The building is a narrow façade now next door to a medical clinic and across the street from a parking garage. The nondescript stretch of Michigan Ave. is not too far from Soldier Field, Millennium Park and the Magnificent Mile. The adjacent Willie Dixon’s Blues Garden is home to free summer concerts.
But much of the building itself remains unchanged. The front door, the lobby that served as a waiting room for musicians, the California redwood paneling — it’s all original. The front plate-glass window needed replacing after Little Walter, Muddy Waters’ harmonica player, reportedly got angry and intentionally rammed his car into the front of the building, Judge says.
The building changed hands a few times after the Chess brothers moved out, but Marie Dixon, the widow of bassist and songwriter Willie Dixon, bought it in 1993. She died in 2016.
Willie Dixon, namesake of the foundation and the studio’s longtime right-hand man who brought in many of the artists and set up recording sessions, died in 1992 at age 76.
The couple envisioned a space to house a museum, recording studio and classes for young people, Judge said.

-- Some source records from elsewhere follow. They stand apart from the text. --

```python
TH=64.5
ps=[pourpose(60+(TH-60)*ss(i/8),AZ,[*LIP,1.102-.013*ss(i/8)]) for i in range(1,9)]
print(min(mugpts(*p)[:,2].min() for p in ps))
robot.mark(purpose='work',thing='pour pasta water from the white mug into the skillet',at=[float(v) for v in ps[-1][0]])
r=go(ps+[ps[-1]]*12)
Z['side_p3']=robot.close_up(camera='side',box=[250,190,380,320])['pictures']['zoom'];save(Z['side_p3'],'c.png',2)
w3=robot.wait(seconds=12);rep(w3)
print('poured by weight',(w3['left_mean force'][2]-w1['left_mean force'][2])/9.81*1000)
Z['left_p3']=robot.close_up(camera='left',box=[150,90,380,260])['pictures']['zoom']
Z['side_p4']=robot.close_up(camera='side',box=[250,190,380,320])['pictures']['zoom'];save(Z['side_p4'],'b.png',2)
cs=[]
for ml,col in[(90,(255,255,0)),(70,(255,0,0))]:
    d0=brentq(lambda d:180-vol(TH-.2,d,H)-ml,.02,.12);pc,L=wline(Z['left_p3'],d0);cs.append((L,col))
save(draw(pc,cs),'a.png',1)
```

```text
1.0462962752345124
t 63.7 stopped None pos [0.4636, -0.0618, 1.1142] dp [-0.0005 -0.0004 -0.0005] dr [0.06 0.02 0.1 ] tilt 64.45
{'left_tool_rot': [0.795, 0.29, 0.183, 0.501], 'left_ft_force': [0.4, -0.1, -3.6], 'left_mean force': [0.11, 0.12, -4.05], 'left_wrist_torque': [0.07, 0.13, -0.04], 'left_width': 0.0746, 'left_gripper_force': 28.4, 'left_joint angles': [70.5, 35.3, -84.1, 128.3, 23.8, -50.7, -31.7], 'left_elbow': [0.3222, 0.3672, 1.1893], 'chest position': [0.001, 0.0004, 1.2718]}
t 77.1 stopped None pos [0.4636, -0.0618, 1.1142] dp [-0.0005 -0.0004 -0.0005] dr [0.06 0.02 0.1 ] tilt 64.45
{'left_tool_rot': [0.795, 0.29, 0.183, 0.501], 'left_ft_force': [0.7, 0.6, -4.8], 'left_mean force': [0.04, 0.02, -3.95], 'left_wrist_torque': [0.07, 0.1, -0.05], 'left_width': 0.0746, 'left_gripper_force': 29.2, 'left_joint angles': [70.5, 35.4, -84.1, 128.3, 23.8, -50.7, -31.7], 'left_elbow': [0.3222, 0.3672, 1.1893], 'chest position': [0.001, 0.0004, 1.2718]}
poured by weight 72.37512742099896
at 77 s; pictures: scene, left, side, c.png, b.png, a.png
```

“The foundation was set up to protect, promote and preserve the blues,” she said.
Willie Dixon wrote about 6,000 songs, more than 600 for Chess Records.
An entire second-floor room is set up to pay homage to Dixon. Hand-written lyric sheets, clothing, awards, even his beat-up bass is on display.

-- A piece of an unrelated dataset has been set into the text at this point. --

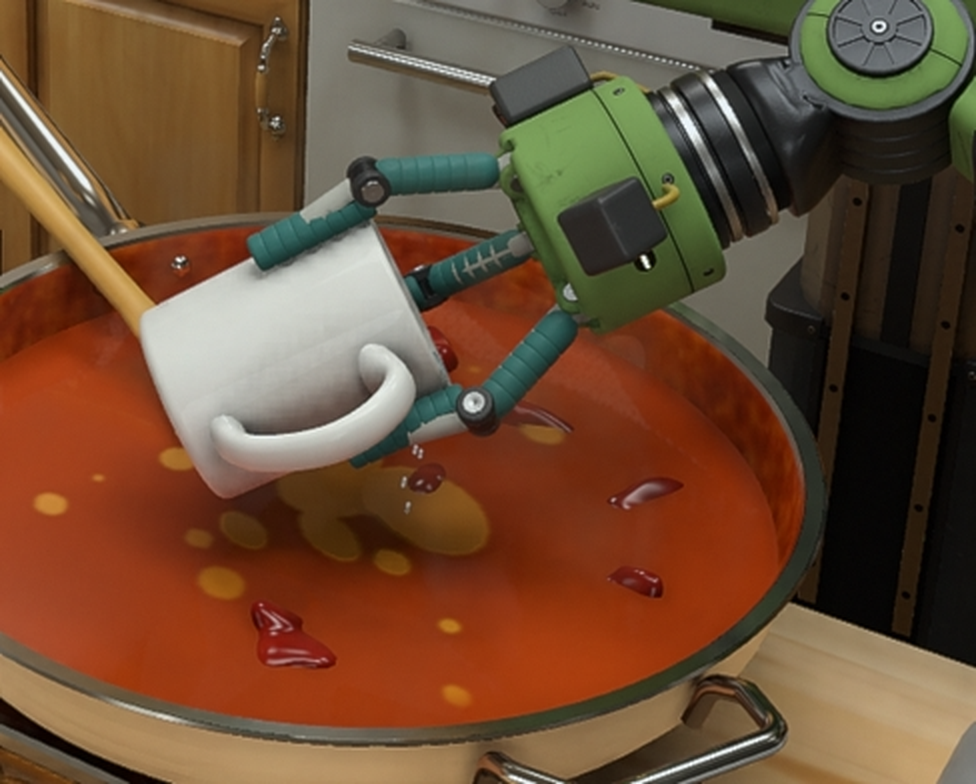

But the highlight of the tour is the recording studio itself, which remains in use today. There’s Dixon’s baby grand piano, guitars and other equipment, but Judge’s passion shines through when she explains the details included by 23-year-old engineer Jack Sheldon Wiener, who originally designed the space, and how she spent 15 years trying to figure out exactly how the acoustic panels were assembled.
“Not a day goes by that I don’t recognize what an honor and a privilege it is to be here every day,” she says as she steps into the darkened sound booth.
She asks visitors to sit in one of the metal folding chairs and imagine a day in 1960 when a 23-year-old Etta James stepped up to a microphone. The Chess brothers believed her bluesy voice had crossover pop appeal, so they brought in an orchestra ensemble for her debut studio album.
Judge requests that visitors not sing along, but she encourages dancing. As the lofty string intro of “At Last!” fills the space, it’s easy to feel transported back in time.
“It’s the only song I play all the way through because she’d be pissed if I didn’t,” Judge says. “What would Chess Records have been without her?”
Beginning April 1, Chess Records will be open for tours Tuesdays through Saturdays at noon, 1, 2 and 3 p.m. $15 suggested donation.